Flip Saunders entered Christmas week with his team coming off a blowout loss to Phoenix, a veteran squad that ranks among the Western Conference leaders.
Saunders said then that he still believed his team was close to improving and winning five or six straight games. The Wizards started to follow that path in winning two straight - before getting thumped 101-89 on Saturday by Minnesota, the worst team in the Western Conference.
So much for progress.
Instead, there's more frustration for Saunders, who boasted a resume with 11 playoff appearances in 13 seasons and was supposed to put the Wizards over the top.
"You go back to principles, and it's like pounding on a rock. You keep pounding and pounding, and eventually you break it down," Saunders said. "But you can't vary away from the process of where you want to go. ... It's a long-term project - that's what you have to understand."
It wasn't expected to be a long-term problem. The Wizards - when healthy - already were a high-scoring team with Gilbert Arenas, Antawn Jamison and Caron Butler leading the way.
But Washington owns a 10-18 record, and already Saunders has endured two six-game losing streaks - one fewer than his teams had during his previous 13 seasons.
The coach elected to install a base playbook but give his players freedom to freestyle and rekindle the chemistry they had before Arenas' two injury-plagued seasons.
Freedom hasn't produced anything but erratic play and more losses than wins. Saunders last week said he was going to rein his players in and make them play within the framework of his system. Since then, the Wizards are 2-2 - with both losses being lopsided embarrassments.
At the pace they're going, the Wizards will be lucky to top the 30-win mark, which would give Saunders just the third losing campaign of his career.
Consistency has been the Wizards' main problem, whether it is playing with the same level of intensity and effort for a full 48 minutes or managing to build on victories. Instead of carrying over positive developments and building momentum, the Wizards take a step or two forward only to regress.

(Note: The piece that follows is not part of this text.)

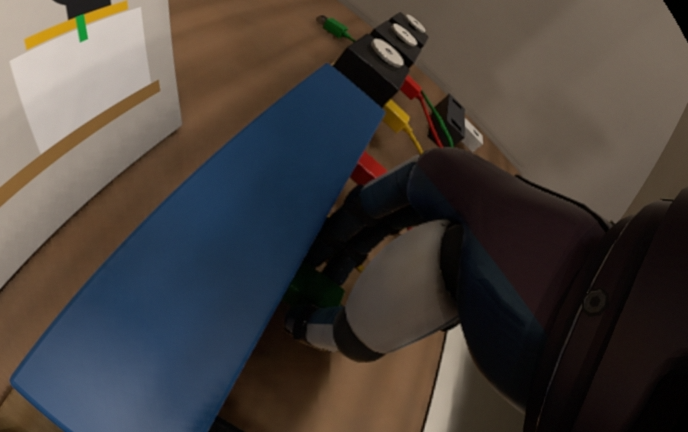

The past two weeks have provided a prime example. After losing six straight by a combined 14 points, Washington handily beat Golden State on Dec. 18 only to get trounced by Phoenix the next night. The Wizards then beat Philadelphia and followed that up by taking care of Milwaukee 24 hours later.
Then, instead of dispatching the Timberwolves, the Wizards failed to heed Saunders' warning that they must protect the boards. Minnesota pulled down 19 offensive rebounds and hammered the Wizards 22-7 on second-chance scoring opportunities.
Saunders was visibly upset the majority of the game, but the Wizards' players didn't seem to share in his frustration. Their biggest problem is mental, Saunders said - not anything he's doing. But until the Wizards can adjust their focus, the losses will likely continue to mount.
"It's like I told our players: As coaches, I'm not going to change what we do - a coverage defensively or something - just because we don't do it hard or do it right," Saunders said. "When you don't do it hard or do it right, no matter what you do, it's not going to work.
"Until we decide that we get upset when we miss defensive assignments as much as we get upset when we don't get the ball on offense, we're not going to take that next step."